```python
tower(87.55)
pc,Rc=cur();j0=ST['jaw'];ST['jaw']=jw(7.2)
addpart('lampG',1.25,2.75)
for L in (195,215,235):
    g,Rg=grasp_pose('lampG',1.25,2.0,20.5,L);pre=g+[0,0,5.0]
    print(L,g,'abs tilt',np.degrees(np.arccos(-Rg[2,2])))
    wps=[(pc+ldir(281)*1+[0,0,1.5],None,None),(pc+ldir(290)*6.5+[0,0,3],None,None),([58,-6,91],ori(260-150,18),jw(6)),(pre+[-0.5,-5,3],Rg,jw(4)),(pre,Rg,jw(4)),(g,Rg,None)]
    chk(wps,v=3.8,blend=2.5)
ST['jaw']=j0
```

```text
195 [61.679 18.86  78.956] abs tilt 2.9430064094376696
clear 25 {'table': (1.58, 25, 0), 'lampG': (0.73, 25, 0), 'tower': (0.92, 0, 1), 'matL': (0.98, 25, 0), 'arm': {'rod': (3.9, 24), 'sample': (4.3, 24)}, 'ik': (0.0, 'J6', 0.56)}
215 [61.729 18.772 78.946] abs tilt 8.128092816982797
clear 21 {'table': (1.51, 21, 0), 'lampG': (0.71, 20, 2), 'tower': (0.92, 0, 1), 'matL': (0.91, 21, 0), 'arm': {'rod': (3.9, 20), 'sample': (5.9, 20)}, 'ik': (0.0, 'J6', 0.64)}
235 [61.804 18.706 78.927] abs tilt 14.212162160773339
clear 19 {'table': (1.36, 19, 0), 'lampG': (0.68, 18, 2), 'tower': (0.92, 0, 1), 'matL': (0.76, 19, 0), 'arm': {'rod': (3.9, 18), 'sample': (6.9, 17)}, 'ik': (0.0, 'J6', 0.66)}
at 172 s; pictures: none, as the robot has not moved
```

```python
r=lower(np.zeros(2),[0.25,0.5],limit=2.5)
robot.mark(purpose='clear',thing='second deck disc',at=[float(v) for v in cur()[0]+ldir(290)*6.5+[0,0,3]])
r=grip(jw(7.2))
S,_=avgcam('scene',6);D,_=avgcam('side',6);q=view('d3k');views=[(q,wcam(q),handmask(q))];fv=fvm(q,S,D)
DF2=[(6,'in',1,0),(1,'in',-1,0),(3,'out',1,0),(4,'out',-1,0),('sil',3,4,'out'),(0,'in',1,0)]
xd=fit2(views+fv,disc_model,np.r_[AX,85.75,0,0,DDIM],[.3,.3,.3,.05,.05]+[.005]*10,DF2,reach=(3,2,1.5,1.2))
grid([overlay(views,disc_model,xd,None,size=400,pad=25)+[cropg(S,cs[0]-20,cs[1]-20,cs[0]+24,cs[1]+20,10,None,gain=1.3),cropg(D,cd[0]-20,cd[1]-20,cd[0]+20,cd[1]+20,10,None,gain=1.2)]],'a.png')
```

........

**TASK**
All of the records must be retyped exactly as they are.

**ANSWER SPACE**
```python
tower(87.55)
pc,Rc=cur();j0=ST['jaw'];ST['jaw']=jw(7.2)
addpart('lampG',1.25,2.75)
for L in (195,215,235):
    g,Rg=grasp_pose('lampG',1.25,2.0,20.5,L);pre=g+[0,0,5.0]
    print(L,g,'abs tilt',np.degrees(np.arccos(-Rg[2,2])))
    wps=[(pc+ldir(281)*1+[0,0,1.5],None,None),(pc+ldir(290)*6.5+[0,0,3],None,None),([58,-6,91],ori(260-150,18),jw(6)),(pre+[-0.5,-5,3],Rg,jw(4)),(pre,Rg,jw(4)),(g,Rg,None)]
    chk(wps,v=3.8,blend=2.5)
ST['jaw']=j0
```

```text
195 [61.679 18.86  78.956] abs tilt 2.9430064094376696
clear 25 {'table': (1.58, 25, 0), 'lampG': (0.73, 25, 0), 'tower': (0.92, 0, 1), 'matL': (0.98, 25, 0), 'arm': {'rod': (3.9, 24), 'sample': (4.3, 24)}, 'ik': (0.0, 'J6', 0.56)}
215 [61.729 18.772 78.946] abs tilt 8.128092816982797
clear 21 {'table': (1.51, 21, 0), 'lampG': (0.71, 20, 2), 'tower': (0.92, 0, 1), 'matL': (0.91, 21, 0), 'arm': {'rod': (3.9, 20), 'sample': (5.9, 20)}, 'ik': (0.0, 'J6', 0.64)}
235 [61.804 18.706 78.927] abs tilt 14.212162160773339
clear 19 {'table': (1.36, 19, 0), 'lampG': (0.68, 18, 2), 'tower': (0.92, 0, 1), 'matL': (0.76, 19, 0), 'arm': {'rod': (3.9, 18), 'sample': (6.9, 17)}, 'ik': (0.0, 'J6', 0.66)}
at 172 s; pictures: none, as the robot has not moved
```

```python
r=lower(np.zeros(2),[0.25,0.5],limit=2.5)
robot.mark(purpose='clear',thing='second deck disc',at=[float(v) for v in cur()[0]+ldir(290)*6.5+[0,0,3]])
r=grip(jw(7.2))
S,_=avgcam('scene',6);D,_=avgcam('side',6);q=view('d3k');views=[(q,wcam(q),handmask(q))];fv=fvm(q,S,D)
DF2=[(6,'in',1,0),(1,'in',-1,0),(3,'out',1,0),(4,'out',-1,0),('sil',3,4,'out'),(0,'in',1,0)]
xd=fit2(views+fv,disc_model,np.r_[AX,85.75,0,0,DDIM],[.3,.3,.3,.05,.05]+[.005]*10,DF2,reach=(3,2,1.5,1.2))
grid([overlay(views,disc_model,xd,None,size=400,pad=25)+[cropg(S,cs[0]-20,cs[1]-20,cs[0]+24,cs[1]+20,10,None,gain=1.3),cropg(D,cd[0]-20,cd[1]-20,cd[0]+20,cd[1]+20,10,None,gain=1.2)]],'a.png')
```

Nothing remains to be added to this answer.